Что касается дельты, она, конечно, более суровая, чем предыдущие штаммы, но у нас летальность не увеличилась. Детей среди заболевших у нас почти нет, а если и госпитализируются, то переносят легко. Я не знаю, откуда эти сообщения о тяжелых случаях среди детей, мое мнение — все они уже давно переболели, просто бессимптомно. Мы ведь знаем, что дети были основным источником заражения и распространения вируса, в садике и школе масок никто не носит.
Привитые тоже болеют, но их меньше в разы, и симптомы легче. Удивительно, что у нас люди до сих пор боятся непонятно чего, делают себе липовые сертификаты и ищут медотводы от прививки.

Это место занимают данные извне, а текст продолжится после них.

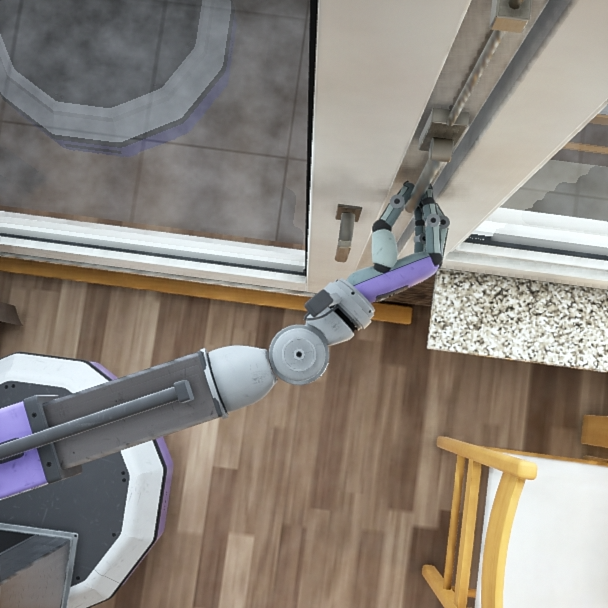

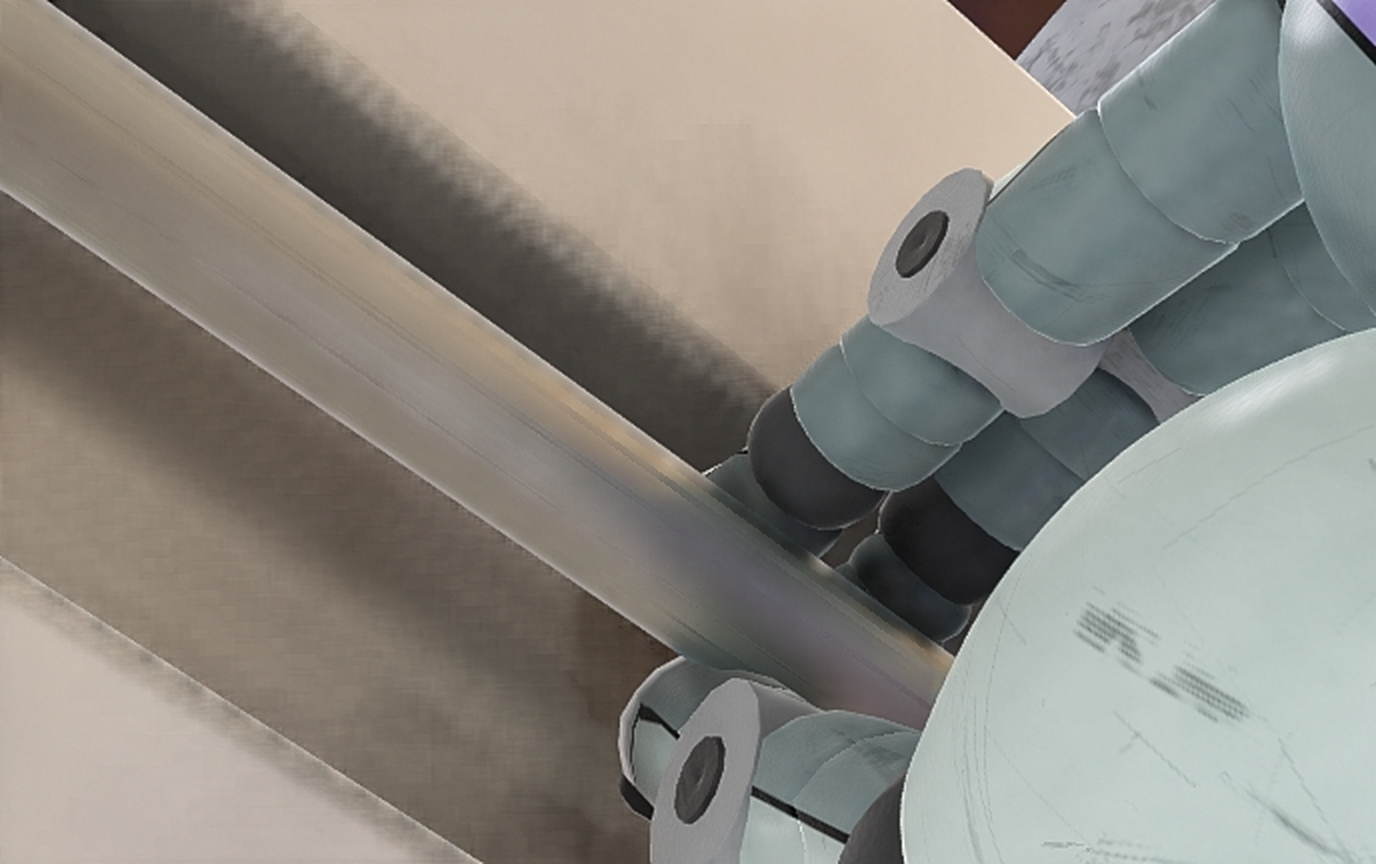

— На ваш взгляд, нашей системе здравоохранения уже удалось перестроиться так, чтобы лечить ковид не в ущерб другим заболеваниям?
— Стоит учесть, что сама структура заболеваемости сильно изменилась, и теперь коронавирусную инфекцию нельзя рассматривать отдельно от остальных болезней. Многие заболевания завязаны на коронавирусе: среди ковидников много инсультов, много тромбозов, пульмонологических проблем. Сахарного диабета стало больше, поскольку и вирус, и лечение гормонами влияют на поджелудочную железу. В итоге пациенты смешиваются, граница между ковидом и нековидом стирается.
В то же время в нашей больнице количество пролеченных пациентов по остальным нозологиям не уменьшилось, а сколько еще ковидных к ним прибавилось! Так что система здравоохранения не может не страдать — ресурсов физически не хватает.